С Шустером мы сидели в отеле "Швайцерхоф", неподалеку от берлинского зоопарка. Фредди вращал глазами, слушая хвастливую болтовню "профи" Шустера. Этому агенту-любителю я попытался объяснить мою философию управления агентом. Он понимал все и отвечал на все одним "да", при этом постоянно кивая головой. У нас очень быстро возникло впечатление, что его манера со всем соглашаться служила лишь одной цели – успокоить нас. Вот идиот, подумал я. Если "Уленшпигель" захочет с ним работать, то я не против. Но этот агент был слишком ценным, чтобы просто "отключить" его, не задумываясь.

Мы решили провести общую встречу и двинулись – с командой наружного наблюдения из Мюнхена на "хвосте" к гостинице "Зюльтер Хоф", удаленной на пару улиц. Еще раньше я рассказал Шустеру, что "Уле" будет жить там, так что новому агентуристу показалось естественным, что он встретит агента именно тут. После первой беседы с Шустером русский информатор попросил у меня пару часов на размышление. Я снова провел его через задний выход из "Зюльтер Хоф", а потом мы пошли в его гостиницу.

Фредди в это время занимался наблюдением, что его очень забавляло. Сначала он проскользнул через "КаДеВе" и несколько других универмагов на Курфюрстендамм, чтобы потом в общественном туалете дождаться, пока не услышал голос, который спрашивал другого, внутри ли еще "он". Мой партнер отравился к умывальнику и прямо сказал филерам: – Да, Фредди все еще внутри. Потом он со смехом вышел из туалета.

"Уле" задумчиво посмотрел на меня: – Что ты об этом думаешь? Я пожал плечами. – Подумай, что ты сам будешь делать. До этого никто не знает, кто ты на самом деле. Потому на тебя никто не сможет давить. Ты в любой момент можешь отказаться, если захочешь. Но было бы очень жаль. Может быть, ты все-таки попробуешь. Он глубоко вздохнул. – Ага! Вот так забава! Ты видел, там еще один сидел в фойе. Что это за люди – с самого первого раза начали играть в индейцев? Я ничего не мог ему возразить, потому просто извинился за моих коллег.

Вечером мы встретились в "Бакко", итальянском ресторане на Марбургер Штрассе. Его выбрал сам "Уленшпигель", потому что мы там уже часто с ним встречались раньше. Нам он подходил. "Бакко" находился в центре и был всегда полон. Потому мы могли чувствовать себя уверенно с "приклеившимся Шустером". Самому Шустеру мы сказали лишь за пять минут, куда мы пойдем.

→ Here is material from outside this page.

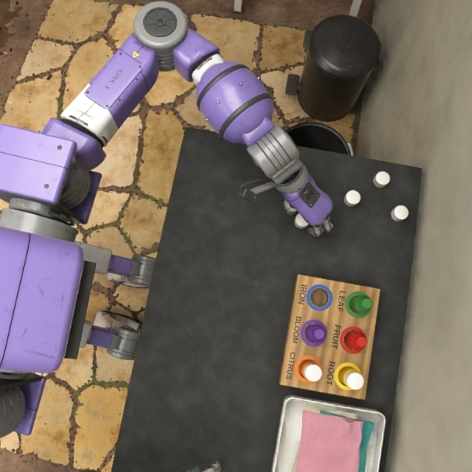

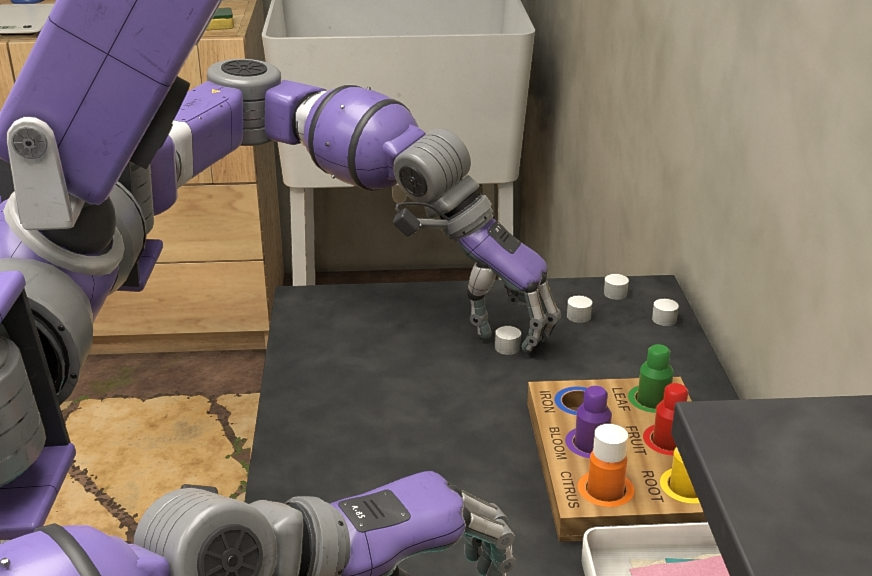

Кода мы вошли в ресторан, он вдруг вспомнил, что ему нужно сделать важный телефонный звонок, и быстро вышел. Было видно, что он тут явно не на совеем месте. Два года спустя он так описал свои впечатления от этой встречи на допросе в Баварском земельном управлении уголовной полиции в Мюнхене:

"Вечером дело дошло до окончательной передачи в одном из ресторанов Берлина. Этот выбранный старыми оперативниками ресторан был по всем параметрам совершенно непригоден для передачи агента (очень маленький, маленькое расстояние между столиками, соседи могли слышать все разговоры). Я посчитал эти обстоятельства достаточной причиной, чтобы еще раз встретиться с агентом наследующее утро один на один и сообщить ему определенные детали (номера телефонов), а также произвести оплату за его услуги к этому моменту.

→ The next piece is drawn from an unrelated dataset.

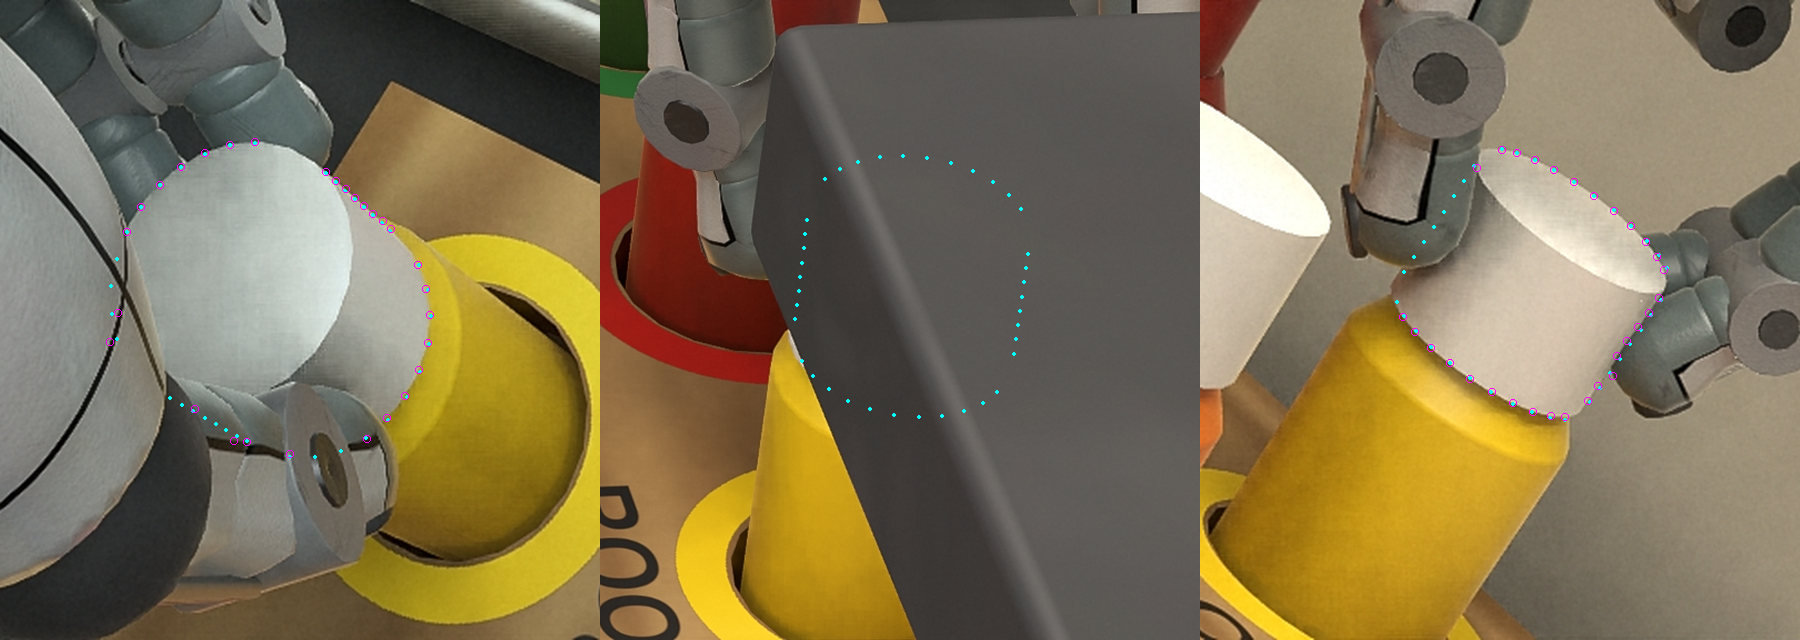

На встрече следующим утром "Уленшпигель" показался мне очень усталым. На мой вопрос он ответил, что после того как мы расстались прошлым вечером, он продолжил отмечать прощание со своими старыми агентуристами. Это, по моему мнению, совершенно противоречило основным принципам разведывательной работы. Я передал "Уленшпигелю" деньги и мой номер телефона для связи.

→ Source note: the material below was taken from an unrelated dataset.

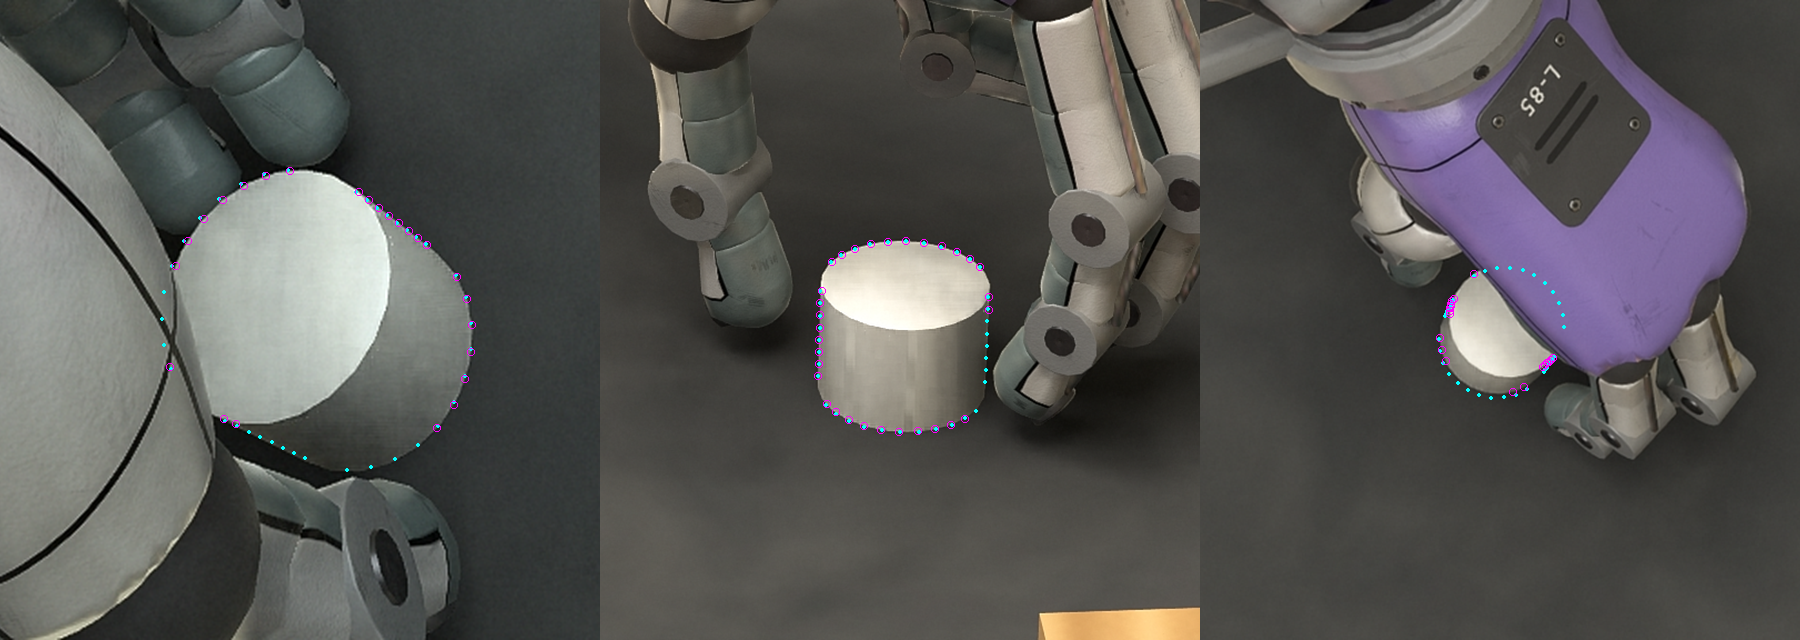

Сегодня я очень благодарен Шустеру за эти его слова. Они прекрасно показывают, насколько моя философия работы отличалась от практикуемой БНД. Уже этот коротенький отрывок свидетельствует о высокомерном и презрительном отношении к агентам. Конечно, мы в этот вечер хорошо посидели с "Уле". Он был в Берлине один, а мы уже к тому времени стали хорошими друзьями. Мы разговаривали о детях, об их проблемах и об их делах в школе. Этим личным отношениям с "Уленшпигелем" Шустер и так помешал тем вечером во время ужина, да и сам он не скрывал, что чувствует себя тут неуютно. Очевидно, он хотел бы продемонстрировать перед агентом фонтан красноречия, в котором он рассказал бы "Уленшпигелю" о своих выдающихся способностях разведчика и о своих прошлых заслугах.